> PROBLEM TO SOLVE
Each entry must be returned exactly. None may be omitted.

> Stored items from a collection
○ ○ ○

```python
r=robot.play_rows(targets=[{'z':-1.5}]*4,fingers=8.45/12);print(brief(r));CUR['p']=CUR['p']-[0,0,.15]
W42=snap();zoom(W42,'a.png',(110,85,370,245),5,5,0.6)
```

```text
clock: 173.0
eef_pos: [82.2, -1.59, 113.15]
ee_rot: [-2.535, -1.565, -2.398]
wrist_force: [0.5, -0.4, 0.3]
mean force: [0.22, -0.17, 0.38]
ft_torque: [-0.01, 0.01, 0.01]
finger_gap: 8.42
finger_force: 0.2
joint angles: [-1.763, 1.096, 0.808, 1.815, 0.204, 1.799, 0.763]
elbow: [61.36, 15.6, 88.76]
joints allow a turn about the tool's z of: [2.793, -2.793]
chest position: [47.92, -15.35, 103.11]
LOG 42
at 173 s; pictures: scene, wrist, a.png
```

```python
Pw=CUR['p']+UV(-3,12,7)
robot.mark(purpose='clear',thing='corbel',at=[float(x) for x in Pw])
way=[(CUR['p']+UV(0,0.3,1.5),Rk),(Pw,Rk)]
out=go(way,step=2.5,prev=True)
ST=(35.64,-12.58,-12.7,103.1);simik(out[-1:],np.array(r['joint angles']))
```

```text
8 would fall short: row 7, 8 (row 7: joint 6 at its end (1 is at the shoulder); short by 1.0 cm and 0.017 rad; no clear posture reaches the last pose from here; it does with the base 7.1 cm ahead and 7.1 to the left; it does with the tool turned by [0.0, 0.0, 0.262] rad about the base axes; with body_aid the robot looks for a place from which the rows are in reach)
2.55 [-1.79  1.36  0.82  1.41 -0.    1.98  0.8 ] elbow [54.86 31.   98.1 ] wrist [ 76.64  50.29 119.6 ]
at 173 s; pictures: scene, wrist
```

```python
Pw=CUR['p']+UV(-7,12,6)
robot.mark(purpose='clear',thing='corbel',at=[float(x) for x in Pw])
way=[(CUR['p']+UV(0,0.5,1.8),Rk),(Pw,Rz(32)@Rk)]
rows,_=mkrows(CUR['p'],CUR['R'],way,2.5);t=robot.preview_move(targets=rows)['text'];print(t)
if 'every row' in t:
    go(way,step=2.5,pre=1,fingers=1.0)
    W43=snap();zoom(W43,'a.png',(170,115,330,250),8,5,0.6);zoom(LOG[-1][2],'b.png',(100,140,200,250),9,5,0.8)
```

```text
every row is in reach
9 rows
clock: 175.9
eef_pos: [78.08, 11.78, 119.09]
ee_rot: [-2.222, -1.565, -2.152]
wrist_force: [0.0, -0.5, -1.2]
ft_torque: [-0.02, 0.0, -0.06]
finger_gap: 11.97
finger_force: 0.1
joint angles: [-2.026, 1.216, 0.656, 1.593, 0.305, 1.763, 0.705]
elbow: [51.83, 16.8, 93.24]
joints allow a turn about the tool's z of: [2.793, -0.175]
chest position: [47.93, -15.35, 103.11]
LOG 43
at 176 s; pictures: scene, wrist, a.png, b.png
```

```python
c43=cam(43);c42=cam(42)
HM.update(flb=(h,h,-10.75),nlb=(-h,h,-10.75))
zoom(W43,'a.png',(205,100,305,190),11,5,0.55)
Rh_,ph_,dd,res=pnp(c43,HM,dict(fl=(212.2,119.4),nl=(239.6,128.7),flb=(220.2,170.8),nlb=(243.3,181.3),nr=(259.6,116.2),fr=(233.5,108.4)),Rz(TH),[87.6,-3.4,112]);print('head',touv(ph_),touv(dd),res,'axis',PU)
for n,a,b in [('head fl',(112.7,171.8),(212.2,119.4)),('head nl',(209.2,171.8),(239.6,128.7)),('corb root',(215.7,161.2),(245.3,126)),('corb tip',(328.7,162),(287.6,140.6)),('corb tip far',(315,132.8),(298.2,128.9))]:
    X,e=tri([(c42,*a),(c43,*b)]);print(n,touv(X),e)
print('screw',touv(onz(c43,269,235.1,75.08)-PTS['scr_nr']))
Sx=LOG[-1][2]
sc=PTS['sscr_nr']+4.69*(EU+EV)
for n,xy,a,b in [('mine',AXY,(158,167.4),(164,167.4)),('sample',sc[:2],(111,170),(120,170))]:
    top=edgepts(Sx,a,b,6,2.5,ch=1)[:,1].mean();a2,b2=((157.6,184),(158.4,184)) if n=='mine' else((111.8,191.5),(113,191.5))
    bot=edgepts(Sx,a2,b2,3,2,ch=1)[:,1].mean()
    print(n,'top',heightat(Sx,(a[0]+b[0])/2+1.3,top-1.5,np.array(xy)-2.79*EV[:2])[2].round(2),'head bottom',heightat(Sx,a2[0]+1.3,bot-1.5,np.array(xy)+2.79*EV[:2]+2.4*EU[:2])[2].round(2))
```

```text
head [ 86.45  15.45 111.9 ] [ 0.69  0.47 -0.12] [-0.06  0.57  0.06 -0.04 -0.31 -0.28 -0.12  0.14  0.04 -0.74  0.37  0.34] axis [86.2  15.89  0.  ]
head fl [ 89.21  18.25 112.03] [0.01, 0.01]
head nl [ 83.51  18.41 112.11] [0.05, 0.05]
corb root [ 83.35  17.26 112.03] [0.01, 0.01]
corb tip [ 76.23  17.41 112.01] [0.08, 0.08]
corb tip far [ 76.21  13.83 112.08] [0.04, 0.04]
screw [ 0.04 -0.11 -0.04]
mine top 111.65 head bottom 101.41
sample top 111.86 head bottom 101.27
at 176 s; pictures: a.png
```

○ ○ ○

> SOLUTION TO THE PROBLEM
```python
r=robot.play_rows(targets=[{'z':-1.5}]*4,fingers=8.45/12);print(brief(r));CUR['p']=CUR['p']-[0,0,.15]
W42=snap();zoom(W42,'a.png',(110,85,370,245),5,5,0.6)
```

```text
clock: 173.0
eef_pos: [82.2, -1.59, 113.15]
ee_rot: [-2.535, -1.565, -2.398]
wrist_force: [0.5, -0.4, 0.3]
mean force: [0.22, -0.17, 0.38]
ft_torque: [-0.01, 0.01, 0.01]
finger_gap: 8.42
finger_force: 0.2
joint angles: [-1.763, 1.096, 0.808, 1.815, 0.204, 1.799, 0.763]
elbow: [61.36, 15.6, 88.76]
joints allow a turn about the tool's z of: [2.793, -2.793]
chest position: [47.92, -15.35, 103.11]
LOG 42
at 173 s; pictures: scene, wrist, a.png
```

```python
Pw=CUR['p']+UV(-3,12,7)
robot.mark(purpose='clear',thing='corbel',at=[float(x) for x in Pw])
way=[(CUR['p']+UV(0,0.3,1.5),Rk),(Pw,Rk)]
out=go(way,step=2.5,prev=True)
ST=(35.64,-12.58,-12.7,103.1);simik(out[-1:],np.array(r['joint angles']))
```

```text
8 would fall short: row 7, 8 (row 7: joint 6 at its end (1 is at the shoulder); short by 1.0 cm and 0.017 rad; no clear posture reaches the last pose from here; it does with the base 7.1 cm ahead and 7.1 to the left; it does with the tool turned by [0.0, 0.0, 0.262] rad about the base axes; with body_aid the robot looks for a place from which the rows are in reach)
2.55 [-1.79  1.36  0.82  1.41 -0.    1.98  0.8 ] elbow [54.86 31.   98.1 ] wrist [ 76.64  50.29 119.6 ]
at 173 s; pictures: scene, wrist
```

```python
Pw=CUR['p']+UV(-7,12,6)
robot.mark(purpose='clear',thing='corbel',at=[float(x) for x in Pw])
way=[(CUR['p']+UV(0,0.5,1.8),Rk),(Pw,Rz(32)@Rk)]
rows,_=mkrows(CUR['p'],CUR['R'],way,2.5);t=robot.preview_move(targets=rows)['text'];print(t)
if 'every row' in t:
    go(way,step=2.5,pre=1,fingers=1.0)
    W43=snap();zoom(W43,'a.png',(170,115,330,250),8,5,0.6);zoom(LOG[-1][2],'b.png',(100,140,200,250),9,5,0.8)
```

```text
every row is in reach
9 rows
clock: 175.9
eef_pos: [78.08, 11.78, 119.09]
ee_rot: [-2.222, -1.565, -2.152]
wrist_force: [0.0, -0.5, -1.2]
ft_torque: [-0.02, 0.0, -0.06]
finger_gap: 11.97
finger_force: 0.1
joint angles: [-2.026, 1.216, 0.656, 1.593, 0.305, 1.763, 0.705]
elbow: [51.83, 16.8, 93.24]
joints allow a turn about the tool's z of: [2.793, -0.175]
chest position: [47.93, -15.35, 103.11]
LOG 43
at 176 s; pictures: scene, wrist, a.png, b.png
```

```python
c43=cam(43);c42=cam(42)
HM.update(flb=(h,h,-10.75),nlb=(-h,h,-10.75))
zoom(W43,'a.png',(205,100,305,190),11,5,0.55)
Rh_,ph_,dd,res=pnp(c43,HM,dict(fl=(212.2,119.4),nl=(239.6,128.7),flb=(220.2,170.8),nlb=(243.3,181.3),nr=(259.6,116.2),fr=(233.5,108.4)),Rz(TH),[87.6,-3.4,112]);print('head',touv(ph_),touv(dd),res,'axis',PU)
for n,a,b in [('head fl',(112.7,171.8),(212.2,119.4)),('head nl',(209.2,171.8),(239.6,128.7)),('corb root',(215.7,161.2),(245.3,126)),('corb tip',(328.7,162),(287.6,140.6)),('corb tip far',(315,132.8),(298.2,128.9))]:
    X,e=tri([(c42,*a),(c43,*b)]);print(n,touv(X),e)
print('screw',touv(onz(c43,269,235.1,75.08)-PTS['scr_nr']))
Sx=LOG[-1][2]
sc=PTS['sscr_nr']+4.69*(EU+EV)
for n,xy,a,b in [('mine',AXY,(158,167.4),(164,167.4)),('sample',sc[:2],(111,170),(120,170))]:
    top=edgepts(Sx,a,b,6,2.5,ch=1)[:,1].mean();a2,b2=((157.6,184),(158.4,184)) if n=='mine' else((111.8,191.5),(113,191.5))
    bot=edgepts(Sx,a2,b2,3,2,ch=1)[:,1].mean()
    print(n,'top',heightat(Sx,(a[0]+b[0])/2+1.3,top-1.5,np.array(xy)-2.79*EV[:2])[2].round(2),'head bottom',heightat(Sx,a2[0]+1.3,bot-1.5,np.array(xy)+2.79*EV[:2]+2.4*EU[:2])[2].round(2))
```

```text
head [ 86.45  15.45 111.9 ] [ 0.69  0.47 -0.12] [-0.06  0.57  0.06 -0.04 -0.31 -0.28 -0.12  0.14  0.04 -0.74  0.37  0.34] axis [86.2  15.89  0.  ]
head fl [ 89.21  18.25 112.03] [0.01, 0.01]
head nl [ 83.51  18.41 112.11] [0.05, 0.05]
corb root [ 83.35  17.26 112.03] [0.01, 0.01]
corb tip [ 76.23  17.41 112.01] [0.08, 0.08]
corb tip far [ 76.21  13.83 112.08] [0.04, 0.04]
screw [ 0.04 -0.11 -0.04]
mine top 111.65 head bottom 101.41
sample top 111.86 head bottom 101.27
at 176 s; pictures: a.png
```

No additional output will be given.